Isabelle Leibl évoque ces familles menacées de perdre la garde de leur enfant déscolarisé, en dépit des preuves médicales. « Il y a un déni de la société. J’ai une maman dont la fille est déscolarisée depuis trois ans dans l’indifférence, elle n’avait jamais entendu parler du Covid long. C’est en apprenant l’existence de l’association par hasard qu’elle a pu enfin être orientée et diagnostiquée. C’est une honte. On a des gamins qui disparaissent de la circulation, tout simplement. »

20 000 habitants des Pyrénées-Orientales pourraient avoir un Covid long sans le savoir

« L’ARS Occitanie a mis en place, depuis trois ans, un projet innovant sur le Covid long » explique le Dr Léa Colombain, infectiologue au SMIT** de l’hôpital de Perpignan. Il s’agit d’un parcours de soins pluridisciplinaire avec des centres de médecine recours labellisés, comme le SMIT de Perpignan, et des centres de rééducation comme la clinique du souffle à Osséjà. « Mais les impacts sont encore peu visibles. »
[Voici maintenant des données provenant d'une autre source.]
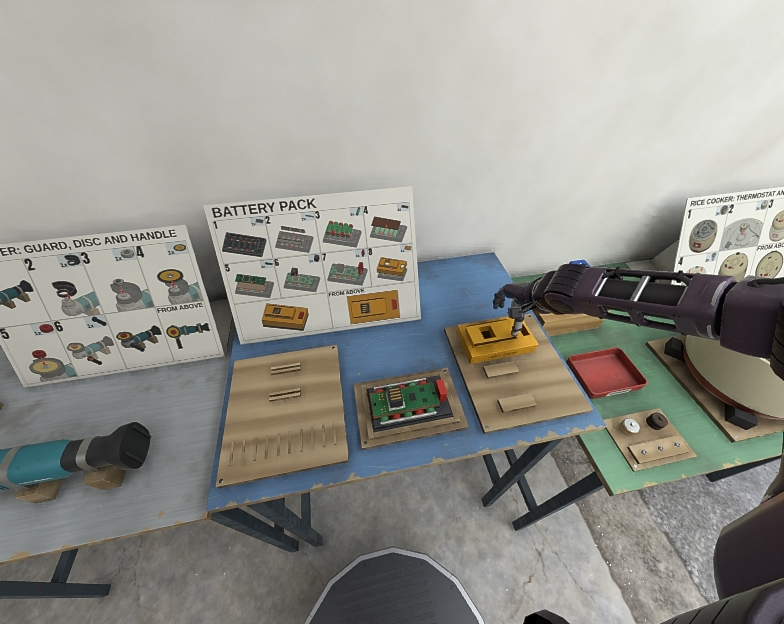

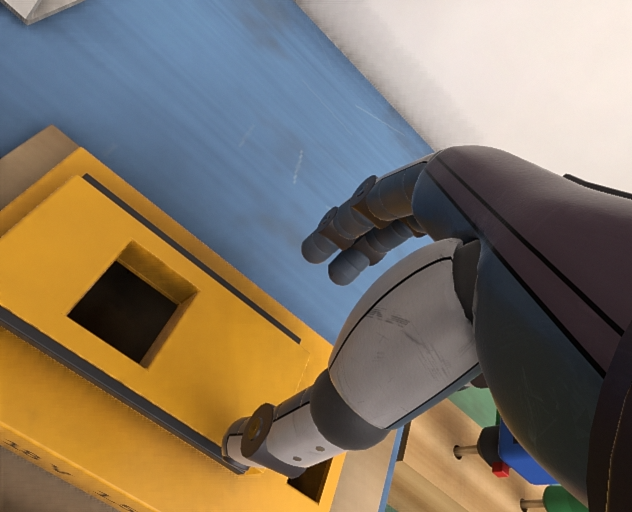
Selon Santé publique France, plus de 2 millions de Français, soit 4 % de la population, pourraient être concernés par une forme de Covid long. « Dans les Pyrénées-Orientales cela pourrait correspondre à 20 000 patients. » Parmi ces victimes, beaucoup auraient un Covid long sans le soupçonner avec des formes légères qui ne se matérialisent qu’à travers une fatigue accrue, des vertiges et autres malaises.

« C’est très difficile de faire la différence entre la fatigue normale d’une personne active avec des enfants, et une fatigue qui va au-delà. »

« On est toujours en grande difficulté, malgré la reconnaissance scientifique, pour une reconnaissance de prise en charge en Affection Longue Durée, ou même pour des dossiers de la Maison Départementale des Personnes Handicapées, avec des refus réguliers. »

L’accès aux soins entravé

Au coeur de la difficulté, environ 200 symptômes possibles dont on ignore encore s’ils découlent d’une persistante du virus ou seulement de l’inflammation. Une étude de juillet 2025 a néanmoins montré une infection du cerveau. « Il y a des tests d’effort très spécifiques qui mettent en évidence des dysfonctions du système nerveux autonome. » Léa Colombain évoque ces patients qui après parfois deux ans d’incertitude s’effondrent dans son cabinet, soulagés d’avoir enfin une explication.

« Un patient avec Covid doit être adressé à un neurologue, un gastro-entérologue, un orthophoniste… et on n’a pas accès à toutes ces spécialités. Même pour nous, à l’hôpital, c’est compliqué. Repérer les patients, les prendre en charge, on n’est pas en capacité de le faire correctement aujourd’hui au SMIT. Il faudrait aussi qu’on puisse faire de la recherche avec les patients dont on s’occupe. Nous avons des idées pour le mettre en place, mais nous n’avons pas les moyens. »

Le 24 janvier 2022, la loi Zumkeller a été votée pour la création d’une plateforme de suivi et de prise en charge des victimes de Covid chronique. D’après les associations cette loi n’a jamais été appliquée. Elles espèrent que sous leur pression la plateforme sera enfin créée fin 2025.

* AIT : accident ischémique transitoire
** SMIT : Service des Maladies Infectieuses et Tropicales

Vaccins et Covid long : quels effets ?

Parmi les victimes de Covid long, on observe des vaccinés et des non vaccinés au moment de l’infection. Pour le docteur Colombain, le vaccin pourrait néanmoins prévenir certaines formes graves de Covid long. En revanche, une fois la pathologie installée, l’effet du vaccin tient de la loterie. Les spécialistes constatent approximativement un tiers d’améliorations, un tiers de dégradations, et un tiers de stabilité. Plusieurs médecins choisissent, par précaution, de ne plus vacciner les victimes de Covid long.